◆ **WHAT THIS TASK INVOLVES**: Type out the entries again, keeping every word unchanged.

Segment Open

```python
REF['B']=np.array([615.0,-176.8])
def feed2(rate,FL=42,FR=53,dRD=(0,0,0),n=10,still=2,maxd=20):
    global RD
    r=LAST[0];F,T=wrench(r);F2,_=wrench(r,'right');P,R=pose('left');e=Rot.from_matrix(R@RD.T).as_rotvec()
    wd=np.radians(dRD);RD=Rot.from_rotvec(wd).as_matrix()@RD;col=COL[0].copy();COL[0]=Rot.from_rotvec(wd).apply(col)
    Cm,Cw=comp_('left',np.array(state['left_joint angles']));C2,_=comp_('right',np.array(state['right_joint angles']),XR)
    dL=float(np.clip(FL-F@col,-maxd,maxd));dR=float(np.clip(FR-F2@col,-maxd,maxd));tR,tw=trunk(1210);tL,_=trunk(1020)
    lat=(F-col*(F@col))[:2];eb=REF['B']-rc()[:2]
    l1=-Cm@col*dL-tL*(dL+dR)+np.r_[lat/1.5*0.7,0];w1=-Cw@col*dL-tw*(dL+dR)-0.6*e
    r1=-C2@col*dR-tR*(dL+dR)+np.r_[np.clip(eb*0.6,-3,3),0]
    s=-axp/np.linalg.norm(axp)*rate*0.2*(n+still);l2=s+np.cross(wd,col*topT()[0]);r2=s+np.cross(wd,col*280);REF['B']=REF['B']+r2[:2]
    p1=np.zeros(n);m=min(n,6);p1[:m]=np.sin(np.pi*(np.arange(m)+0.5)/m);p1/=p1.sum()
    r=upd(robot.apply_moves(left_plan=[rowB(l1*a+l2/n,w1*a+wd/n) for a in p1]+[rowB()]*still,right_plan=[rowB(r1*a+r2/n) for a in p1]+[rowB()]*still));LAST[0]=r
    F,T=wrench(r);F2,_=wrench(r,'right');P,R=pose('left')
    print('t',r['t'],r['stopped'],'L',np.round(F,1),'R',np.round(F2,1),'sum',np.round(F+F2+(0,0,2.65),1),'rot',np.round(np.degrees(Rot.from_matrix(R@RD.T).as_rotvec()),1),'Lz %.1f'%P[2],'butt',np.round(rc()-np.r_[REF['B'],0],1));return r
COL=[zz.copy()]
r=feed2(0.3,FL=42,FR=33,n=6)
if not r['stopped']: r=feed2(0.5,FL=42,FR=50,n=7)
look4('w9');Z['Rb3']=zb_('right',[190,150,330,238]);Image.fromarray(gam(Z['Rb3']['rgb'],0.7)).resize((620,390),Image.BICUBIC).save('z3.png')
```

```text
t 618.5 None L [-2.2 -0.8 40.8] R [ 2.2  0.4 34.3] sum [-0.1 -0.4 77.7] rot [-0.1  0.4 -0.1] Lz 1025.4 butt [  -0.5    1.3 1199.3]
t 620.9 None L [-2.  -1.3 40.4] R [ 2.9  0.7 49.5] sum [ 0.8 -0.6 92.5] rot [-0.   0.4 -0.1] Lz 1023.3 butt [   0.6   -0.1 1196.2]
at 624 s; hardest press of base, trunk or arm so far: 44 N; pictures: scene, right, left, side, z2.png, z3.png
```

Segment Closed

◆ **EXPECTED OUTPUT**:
```python
REF['B']=np.array([615.0,-176.8])
def feed2(rate,FL=42,FR=53,dRD=(0,0,0),n=10,still=2,maxd=20):
    global RD
    r=LAST[0];F,T=wrench(r);F2,_=wrench(r,'right');P,R=pose('left');e=Rot.from_matrix(R@RD.T).as_rotvec()
    wd=np.radians(dRD);RD=Rot.from_rotvec(wd).as_matrix()@RD;col=COL[0].copy();COL[0]=Rot.from_rotvec(wd).apply(col)
    Cm,Cw=comp_('left',np.array(state['left_joint angles']));C2,_=comp_('right',np.array(state['right_joint angles']),XR)
    dL=float(np.clip(FL-F@col,-maxd,maxd));dR=float(np.clip(FR-F2@col,-maxd,maxd));tR,tw=trunk(1210);tL,_=trunk(1020)
    lat=(F-col*(F@col))[:2];eb=REF['B']-rc()[:2]
    l1=-Cm@col*dL-tL*(dL+dR)+np.r_[lat/1.5*0.7,0];w1=-Cw@col*dL-tw*(dL+dR)-0.6*e
    r1=-C2@col*dR-tR*(dL+dR)+np.r_[np.clip(eb*0.6,-3,3),0]
    s=-axp/np.linalg.norm(axp)*rate*0.2*(n+still);l2=s+np.cross(wd,col*topT()[0]);r2=s+np.cross(wd,col*280);REF['B']=REF['B']+r2[:2]
    p1=np.zeros(n);m=min(n,6);p1[:m]=np.sin(np.pi*(np.arange(m)+0.5)/m);p1/=p1.sum()
    r=upd(robot.apply_moves(left_plan=[rowB(l1*a+l2/n,w1*a+wd/n) for a in p1]+[rowB()]*still,right_plan=[rowB(r1*a+r2/n) for a in p1]+[rowB()]*still));LAST[0]=r
    F,T=wrench(r);F2,_=wrench(r,'right');P,R=pose('left')
    print('t',r['t'],r['stopped'],'L',np.round(F,1),'R',np.round(F2,1),'sum',np.round(F+F2+(0,0,2.65),1),'rot',np.round(np.degrees(Rot.from_matrix(R@RD.T).as_rotvec()),1),'Lz %.1f'%P[2],'butt',np.round(rc()-np.r_[REF['B'],0],1));return r
COL=[zz.copy()]
r=feed2(0.3,FL=42,FR=33,n=6)
if not r['stopped']: r=feed2(0.5,FL=42,FR=50,n=7)
look4('w9');Z['Rb3']=zb_('right',[190,150,330,238]);Image.fromarray(gam(Z['Rb3']['rgb'],0.7)).resize((620,390),Image.BICUBIC).save('z3.png')
```

```text
t 618.5 None L [-2.2 -0.8 40.8] R [ 2.2  0.4 34.3] sum [-0.1 -0.4 77.7] rot [-0.1  0.4 -0.1] Lz 1025.4 butt [  -0.5    1.3 1199.3]
t 620.9 None L [-2.  -1.3 40.4] R [ 2.9  0.7 49.5] sum [ 0.8 -0.6 92.5] rot [-0.   0.4 -0.1] Lz 1023.3 butt [   0.6   -0.1 1196.2]
at 624 s; hardest press of base, trunk or arm so far: 44 N; pictures: scene, right, left, side, z2.png, z3.png
```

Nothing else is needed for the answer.